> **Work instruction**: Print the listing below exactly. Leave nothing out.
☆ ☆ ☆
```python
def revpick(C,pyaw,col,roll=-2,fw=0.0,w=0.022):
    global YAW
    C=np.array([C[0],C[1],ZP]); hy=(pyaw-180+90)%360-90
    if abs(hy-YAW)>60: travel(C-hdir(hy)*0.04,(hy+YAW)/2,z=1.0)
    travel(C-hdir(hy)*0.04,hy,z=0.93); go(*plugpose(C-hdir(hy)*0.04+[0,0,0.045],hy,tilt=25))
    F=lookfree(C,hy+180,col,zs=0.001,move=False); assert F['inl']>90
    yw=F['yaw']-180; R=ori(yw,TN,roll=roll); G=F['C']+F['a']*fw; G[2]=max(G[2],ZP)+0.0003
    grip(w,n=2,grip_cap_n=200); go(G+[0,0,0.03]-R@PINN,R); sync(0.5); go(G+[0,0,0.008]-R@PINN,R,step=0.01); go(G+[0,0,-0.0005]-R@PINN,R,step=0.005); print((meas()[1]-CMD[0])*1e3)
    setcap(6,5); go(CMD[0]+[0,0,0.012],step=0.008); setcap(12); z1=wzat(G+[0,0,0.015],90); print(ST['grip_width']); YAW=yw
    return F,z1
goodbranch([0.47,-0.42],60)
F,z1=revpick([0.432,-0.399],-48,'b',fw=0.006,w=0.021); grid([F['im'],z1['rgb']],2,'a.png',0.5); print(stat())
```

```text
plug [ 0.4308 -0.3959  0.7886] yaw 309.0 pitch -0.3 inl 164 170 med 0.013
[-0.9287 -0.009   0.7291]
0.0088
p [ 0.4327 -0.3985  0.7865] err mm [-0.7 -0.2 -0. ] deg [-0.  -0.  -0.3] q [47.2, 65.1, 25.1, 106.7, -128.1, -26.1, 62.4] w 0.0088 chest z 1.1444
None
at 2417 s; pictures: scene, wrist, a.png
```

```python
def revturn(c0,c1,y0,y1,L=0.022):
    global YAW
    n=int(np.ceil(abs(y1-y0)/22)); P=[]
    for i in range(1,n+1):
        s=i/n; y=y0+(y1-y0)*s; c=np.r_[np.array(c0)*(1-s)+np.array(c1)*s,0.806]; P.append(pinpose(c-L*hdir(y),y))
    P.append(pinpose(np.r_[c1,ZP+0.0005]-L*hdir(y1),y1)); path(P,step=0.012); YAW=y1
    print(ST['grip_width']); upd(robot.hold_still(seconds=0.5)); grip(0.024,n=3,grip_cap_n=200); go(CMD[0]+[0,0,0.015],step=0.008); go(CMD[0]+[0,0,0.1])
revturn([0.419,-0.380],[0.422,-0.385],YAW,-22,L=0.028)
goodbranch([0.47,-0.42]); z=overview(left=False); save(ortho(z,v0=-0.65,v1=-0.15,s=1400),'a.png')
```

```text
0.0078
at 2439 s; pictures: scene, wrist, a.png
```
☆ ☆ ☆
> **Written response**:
```python
def revpick(C,pyaw,col,roll=-2,fw=0.0,w=0.022):
    global YAW
    C=np.array([C[0],C[1],ZP]); hy=(pyaw-180+90)%360-90
    if abs(hy-YAW)>60: travel(C-hdir(hy)*0.04,(hy+YAW)/2,z=1.0)
    travel(C-hdir(hy)*0.04,hy,z=0.93); go(*plugpose(C-hdir(hy)*0.04+[0,0,0.045],hy,tilt=25))
    F=lookfree(C,hy+180,col,zs=0.001,move=False); assert F['inl']>90
    yw=F['yaw']-180; R=ori(yw,TN,roll=roll); G=F['C']+F['a']*fw; G[2]=max(G[2],ZP)+0.0003
    grip(w,n=2,grip_cap_n=200); go(G+[0,0,0.03]-R@PINN,R); sync(0.5); go(G+[0,0,0.008]-R@PINN,R,step=0.01); go(G+[0,0,-0.0005]-R@PINN,R,step=0.005); print((meas()[1]-CMD[0])*1e3)
    setcap(6,5); go(CMD[0]+[0,0,0.012],step=0.008); setcap(12); z1=wzat(G+[0,0,0.015],90); print(ST['grip_width']); YAW=yw
    return F,z1
goodbranch([0.47,-0.42],60)
F,z1=revpick([0.432,-0.399],-48,'b',fw=0.006,w=0.021); grid([F['im'],z1['rgb']],2,'a.png',0.5); print(stat())
```

```text
plug [ 0.4308 -0.3959  0.7886] yaw 309.0 pitch -0.3 inl 164 170 med 0.013
[-0.9287 -0.009   0.7291]
0.0088
p [ 0.4327 -0.3985  0.7865] err mm [-0.7 -0.2 -0. ] deg [-0.  -0.  -0.3] q [47.2, 65.1, 25.1, 106.7, -128.1, -26.1, 62.4] w 0.0088 chest z 1.1444
None
at 2417 s; pictures: scene, wrist, a.png
```

```python
def revturn(c0,c1,y0,y1,L=0.022):
    global YAW
    n=int(np.ceil(abs(y1-y0)/22)); P=[]
    for i in range(1,n+1):
        s=i/n; y=y0+(y1-y0)*s; c=np.r_[np.array(c0)*(1-s)+np.array(c1)*s,0.806]; P.append(pinpose(c-L*hdir(y),y))
    P.append(pinpose(np.r_[c1,ZP+0.0005]-L*hdir(y1),y1)); path(P,step=0.012); YAW=y1
    print(ST['grip_width']); upd(robot.hold_still(seconds=0.5)); grip(0.024,n=3,grip_cap_n=200); go(CMD[0]+[0,0,0.015],step=0.008); go(CMD[0]+[0,0,0.1])
revturn([0.419,-0.380],[0.422,-0.385],YAW,-22,L=0.028)
goodbranch([0.47,-0.42]); z=overview(left=False); save(ortho(z,v0=-0.65,v1=-0.15,s=1400),'a.png')
```

```text
0.0078
at 2439 s; pictures: scene, wrist, a.png
```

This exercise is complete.